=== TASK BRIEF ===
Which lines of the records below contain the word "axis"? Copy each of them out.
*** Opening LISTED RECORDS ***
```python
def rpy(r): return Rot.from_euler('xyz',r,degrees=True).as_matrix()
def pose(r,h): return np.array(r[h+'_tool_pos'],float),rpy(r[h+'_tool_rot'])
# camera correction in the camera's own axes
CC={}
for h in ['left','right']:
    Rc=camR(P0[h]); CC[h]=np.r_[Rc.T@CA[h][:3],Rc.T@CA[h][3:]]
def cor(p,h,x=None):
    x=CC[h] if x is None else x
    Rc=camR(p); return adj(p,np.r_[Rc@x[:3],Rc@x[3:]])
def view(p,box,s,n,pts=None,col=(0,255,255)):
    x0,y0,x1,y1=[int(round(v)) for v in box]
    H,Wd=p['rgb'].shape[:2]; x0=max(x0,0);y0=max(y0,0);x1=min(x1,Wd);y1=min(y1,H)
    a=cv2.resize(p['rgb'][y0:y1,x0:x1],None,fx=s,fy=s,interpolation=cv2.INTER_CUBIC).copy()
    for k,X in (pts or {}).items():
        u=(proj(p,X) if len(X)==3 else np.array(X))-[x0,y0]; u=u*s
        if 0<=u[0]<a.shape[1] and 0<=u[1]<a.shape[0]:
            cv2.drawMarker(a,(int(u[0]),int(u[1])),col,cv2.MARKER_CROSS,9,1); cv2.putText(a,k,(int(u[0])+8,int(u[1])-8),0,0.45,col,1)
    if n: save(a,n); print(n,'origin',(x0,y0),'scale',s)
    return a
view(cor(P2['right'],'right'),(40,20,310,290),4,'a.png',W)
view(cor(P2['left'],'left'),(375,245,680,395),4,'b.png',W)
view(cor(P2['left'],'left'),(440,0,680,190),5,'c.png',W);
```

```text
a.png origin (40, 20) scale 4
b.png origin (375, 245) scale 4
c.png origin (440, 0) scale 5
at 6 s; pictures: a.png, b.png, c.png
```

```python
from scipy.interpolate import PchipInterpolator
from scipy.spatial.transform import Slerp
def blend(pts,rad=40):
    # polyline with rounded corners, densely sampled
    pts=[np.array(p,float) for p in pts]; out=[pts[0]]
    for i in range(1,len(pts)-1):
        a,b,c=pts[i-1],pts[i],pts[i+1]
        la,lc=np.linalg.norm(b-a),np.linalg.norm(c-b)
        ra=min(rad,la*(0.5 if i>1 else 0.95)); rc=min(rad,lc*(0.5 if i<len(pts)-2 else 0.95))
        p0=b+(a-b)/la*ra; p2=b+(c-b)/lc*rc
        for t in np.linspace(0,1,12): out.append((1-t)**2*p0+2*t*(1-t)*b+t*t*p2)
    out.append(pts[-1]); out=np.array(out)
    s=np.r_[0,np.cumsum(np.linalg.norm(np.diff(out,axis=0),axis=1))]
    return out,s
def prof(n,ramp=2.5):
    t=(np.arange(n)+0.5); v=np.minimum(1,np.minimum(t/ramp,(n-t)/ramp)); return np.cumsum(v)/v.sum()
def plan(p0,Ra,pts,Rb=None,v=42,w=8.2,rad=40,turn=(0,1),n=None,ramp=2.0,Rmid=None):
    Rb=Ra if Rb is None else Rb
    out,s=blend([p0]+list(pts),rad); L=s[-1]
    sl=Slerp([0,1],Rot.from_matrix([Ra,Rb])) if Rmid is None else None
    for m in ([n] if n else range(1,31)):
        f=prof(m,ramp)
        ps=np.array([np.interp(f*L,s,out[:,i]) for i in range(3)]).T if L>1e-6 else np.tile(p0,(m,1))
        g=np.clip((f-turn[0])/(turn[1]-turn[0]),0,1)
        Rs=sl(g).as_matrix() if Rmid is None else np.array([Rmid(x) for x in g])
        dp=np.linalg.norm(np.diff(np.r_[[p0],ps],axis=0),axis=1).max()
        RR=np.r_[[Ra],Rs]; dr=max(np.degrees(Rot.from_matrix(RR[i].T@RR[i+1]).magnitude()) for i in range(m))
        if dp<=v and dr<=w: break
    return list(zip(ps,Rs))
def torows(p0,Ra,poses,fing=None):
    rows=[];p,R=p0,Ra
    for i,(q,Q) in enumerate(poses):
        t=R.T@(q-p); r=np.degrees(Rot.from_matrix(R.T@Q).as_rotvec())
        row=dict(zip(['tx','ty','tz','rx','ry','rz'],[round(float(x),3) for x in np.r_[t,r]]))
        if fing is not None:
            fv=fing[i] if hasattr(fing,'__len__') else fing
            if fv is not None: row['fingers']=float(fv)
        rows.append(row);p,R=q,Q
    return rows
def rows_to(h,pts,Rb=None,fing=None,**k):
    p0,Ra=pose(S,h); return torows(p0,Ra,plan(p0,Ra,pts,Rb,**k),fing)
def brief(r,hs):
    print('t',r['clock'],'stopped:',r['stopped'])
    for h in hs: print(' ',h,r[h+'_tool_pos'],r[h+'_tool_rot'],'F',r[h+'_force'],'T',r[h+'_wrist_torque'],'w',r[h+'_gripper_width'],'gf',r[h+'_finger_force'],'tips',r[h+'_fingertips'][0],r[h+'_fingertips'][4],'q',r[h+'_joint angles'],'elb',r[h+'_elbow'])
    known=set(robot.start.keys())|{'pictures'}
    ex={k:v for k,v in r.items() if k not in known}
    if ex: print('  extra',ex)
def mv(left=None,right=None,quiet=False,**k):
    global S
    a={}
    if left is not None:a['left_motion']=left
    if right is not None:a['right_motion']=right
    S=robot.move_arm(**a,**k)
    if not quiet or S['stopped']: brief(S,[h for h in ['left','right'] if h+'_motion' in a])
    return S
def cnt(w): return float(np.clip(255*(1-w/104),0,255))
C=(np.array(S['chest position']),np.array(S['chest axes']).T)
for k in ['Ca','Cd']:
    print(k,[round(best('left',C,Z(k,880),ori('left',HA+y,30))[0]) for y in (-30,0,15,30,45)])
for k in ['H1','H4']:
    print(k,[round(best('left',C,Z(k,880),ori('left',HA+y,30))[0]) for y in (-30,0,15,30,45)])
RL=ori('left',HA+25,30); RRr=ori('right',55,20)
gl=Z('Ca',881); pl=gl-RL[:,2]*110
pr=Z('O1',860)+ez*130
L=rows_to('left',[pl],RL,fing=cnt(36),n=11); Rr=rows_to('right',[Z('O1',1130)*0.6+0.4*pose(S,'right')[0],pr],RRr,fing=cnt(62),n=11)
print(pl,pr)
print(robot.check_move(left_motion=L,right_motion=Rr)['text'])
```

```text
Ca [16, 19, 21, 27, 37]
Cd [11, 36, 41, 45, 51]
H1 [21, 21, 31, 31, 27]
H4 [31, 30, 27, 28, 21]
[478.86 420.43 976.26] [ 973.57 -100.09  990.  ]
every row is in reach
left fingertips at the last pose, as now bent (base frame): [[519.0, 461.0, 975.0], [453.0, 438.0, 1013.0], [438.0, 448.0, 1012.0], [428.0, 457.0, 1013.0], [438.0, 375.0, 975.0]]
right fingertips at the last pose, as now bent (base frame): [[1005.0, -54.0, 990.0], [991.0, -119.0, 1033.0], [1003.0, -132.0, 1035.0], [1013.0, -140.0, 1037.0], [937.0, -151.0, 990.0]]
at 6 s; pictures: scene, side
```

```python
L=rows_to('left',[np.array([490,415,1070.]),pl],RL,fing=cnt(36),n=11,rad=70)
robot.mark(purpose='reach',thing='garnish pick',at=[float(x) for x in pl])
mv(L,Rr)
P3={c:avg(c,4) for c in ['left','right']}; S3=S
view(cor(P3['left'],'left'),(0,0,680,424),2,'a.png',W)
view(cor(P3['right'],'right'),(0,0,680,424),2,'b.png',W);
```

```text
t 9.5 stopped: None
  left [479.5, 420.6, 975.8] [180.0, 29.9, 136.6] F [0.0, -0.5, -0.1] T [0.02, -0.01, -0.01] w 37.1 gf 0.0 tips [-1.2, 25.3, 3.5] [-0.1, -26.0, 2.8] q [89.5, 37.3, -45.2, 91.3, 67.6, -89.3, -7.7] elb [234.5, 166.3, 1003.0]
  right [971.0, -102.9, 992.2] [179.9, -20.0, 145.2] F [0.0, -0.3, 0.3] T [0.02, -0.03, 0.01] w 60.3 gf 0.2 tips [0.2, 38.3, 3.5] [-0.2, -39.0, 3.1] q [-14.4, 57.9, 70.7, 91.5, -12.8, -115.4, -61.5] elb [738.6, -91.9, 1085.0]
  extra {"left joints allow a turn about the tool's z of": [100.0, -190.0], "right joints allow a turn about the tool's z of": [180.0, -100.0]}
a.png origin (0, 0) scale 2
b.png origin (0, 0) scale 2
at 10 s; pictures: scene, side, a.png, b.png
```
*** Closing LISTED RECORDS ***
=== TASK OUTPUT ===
    s=np.r_[0,np.cumsum(np.linalg.norm(np.diff(out,axis=0),axis=1))]
        dp=np.linalg.norm(np.diff(np.r_[[p0],ps],axis=0),axis=1).max()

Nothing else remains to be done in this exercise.